Durante quel periodo, ho spesso riflettuto su un passo delle parole di Dio: “L’intera vita delle persone è nelle mani di Dio e, se non fosse per la risoluzione presa davanti a Lui, chi sarebbe disposto a vivere invano in questo vacuo mondo dell’uomo? Perché prendersene la briga? Entrando e uscendo di corsa dal mondo, se non fanno nulla per Dio, non sarà forse sprecata l’intera loro vita? Anche se Dio non considera degne di menzione le tue azioni, non farai forse un sorriso soddisfatto nel momento della tua morte? Devi perseguire un progresso positivo, non un regresso negativo: non è questa una pratica migliore?(La Parola, Vol. 1: L’apparizione e l’opera di Dio, “Rivelazioni dei misteri delle ‘Parole di Dio all’intero universo’, Cap. 39”). Mentre riflettevo sulle parole di Dio, mi sono sentita molto incoraggiata. Il fatto di poter fare il mio dovere nel periodo in cui Dio Si è fatto carne per operare negli ultimi giorni è la cosa più significativa di tutte. Indipendentemente dal dovere che faccio, la chiave è avere le giuste intenzioni, stare al mio posto davanti a Dio, non scegliere i doveri in base alle mie preferenze ed essere in grado di sottomettermi a Dio e soddisfarLo: questo è ciò che conta di più. Più riflettevo sulle parole di Dio, più mi sentivo commossa, più mi sentivo in debito con Lui e più aborrivo la mia stessa ribellione. Ho iniziato a fare volentieri il dovere di ospitare. In seguito, ogni giorno preparavo i pasti in orario, mi prendevo cura dell’ambiente e facevo anche le pulizie, facendo sì che le sorelle si sentissero a casa. Praticando in questo modo, ho sentito che il mio rapporto con Dio diventava più stretto. Tuttavia, poiché non avevo una vera conoscenza della mia natura essenza, dopo un certo periodo, mi sono ritrovata di nuovo a vivere in uno stato sbagliato.

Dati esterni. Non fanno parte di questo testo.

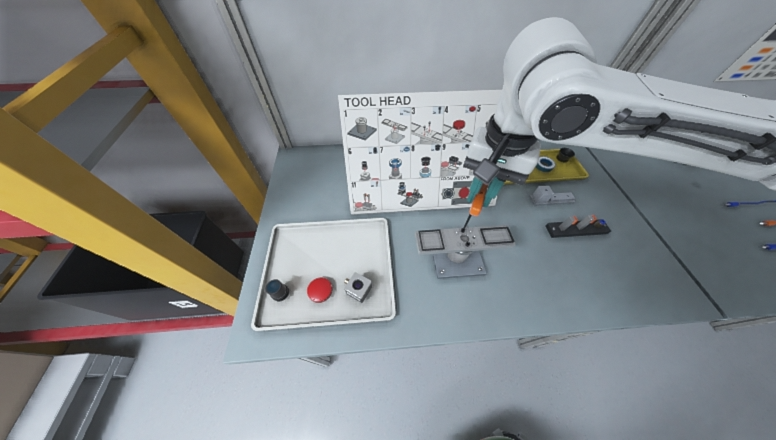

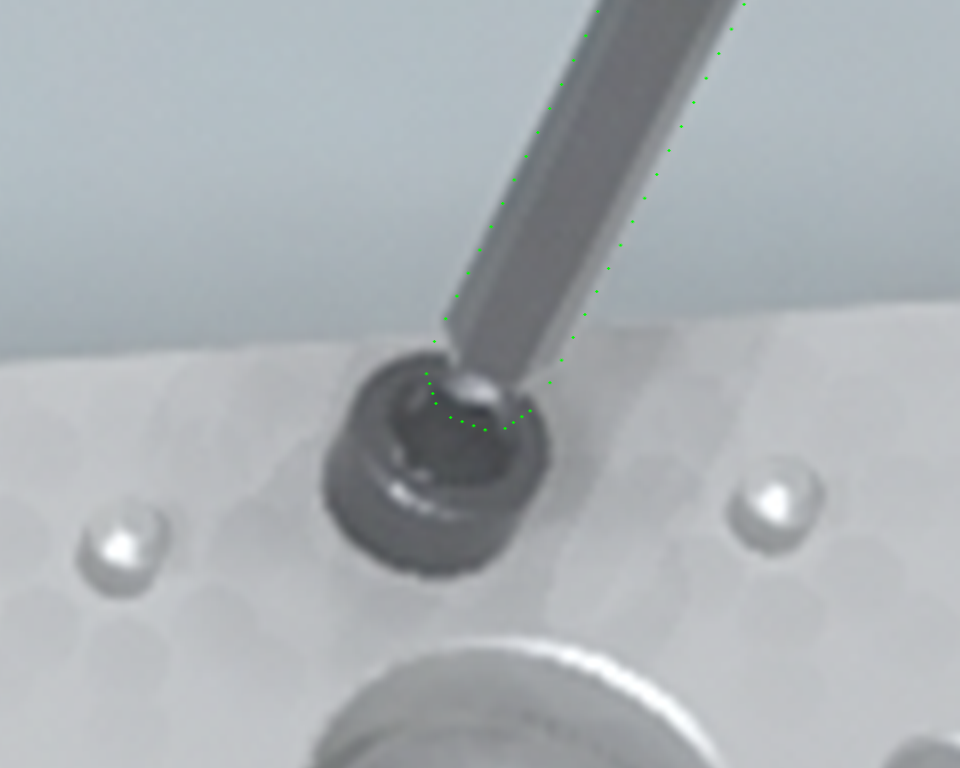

Un giorno, ho saputo per caso che una sorella a cui, come a me, era stato riassegnato il dovere di ospitare, era andata a fare un dovere legato alla tecnologia informatica. In quel momento, il mio cuore era in subbuglio. “Le altre fanno il dovere di ospitare per un po’ e poi i loro doveri vengono riassegnati, quindi perché la supervisore non cambia il mio? Andrebbe bene anche lasciarmi tornare alla mia chiesa locale per fare un dovere basato sui testi; almeno sembrerebbe più rispettabile che fare l’ospitante. Ora sono impegnata qui tutto il giorno, a fare lavori fisici e umili, e non importa quanto impegno ci metta, nessuno mi ammira. Non c’è futuro in questo. Dovrei parlare con la supervisore e chiederle di riassegnarmi il dovere?” Ma poi ho sentito che farlo sarebbe stato irragionevole. Ci ho pensato e ripensato, ed ero inquieta anche mentre cucinavo. Una volta, ero soprappensiero e ho cotto troppi spaghetti; le mie sorelle ci hanno messo tre pasti per finirli. Questo mi ha fatto sentire completamente umiliata. Non riuscivo nemmeno a cucinare decentemente: che altro potevo fare? Il mio cuore è diventato ancora più addolorato e negativo. Un giorno, sono andata al mercato a fare la spesa e ho incontrato sorella Xiao, che faceva un dovere di affari generali. Vederla andare in bicicletta sotto il sole cocente, zigzagando tra la folla con un’espressione gioiosa sul viso, mi ha suscitato molta invidia. Poi ho guardato me stessa, con il muso lungo tutto il giorno, incapace di essere felice. Non ho potuto fare a meno di riflettere: “Stiamo entrambe facendo doveri di affari generali nella chiesa, quindi come fa lei a sottomettersi? Come può essere così gioiosa? Perché io non riesco mai a sottomettermi veramente?” Durante quel periodo, ho riflettuto ripetutamente su queste domande e ho anche pregato Dio, chiedendoGli di guidarmi a comprendere la verità a questo riguardo.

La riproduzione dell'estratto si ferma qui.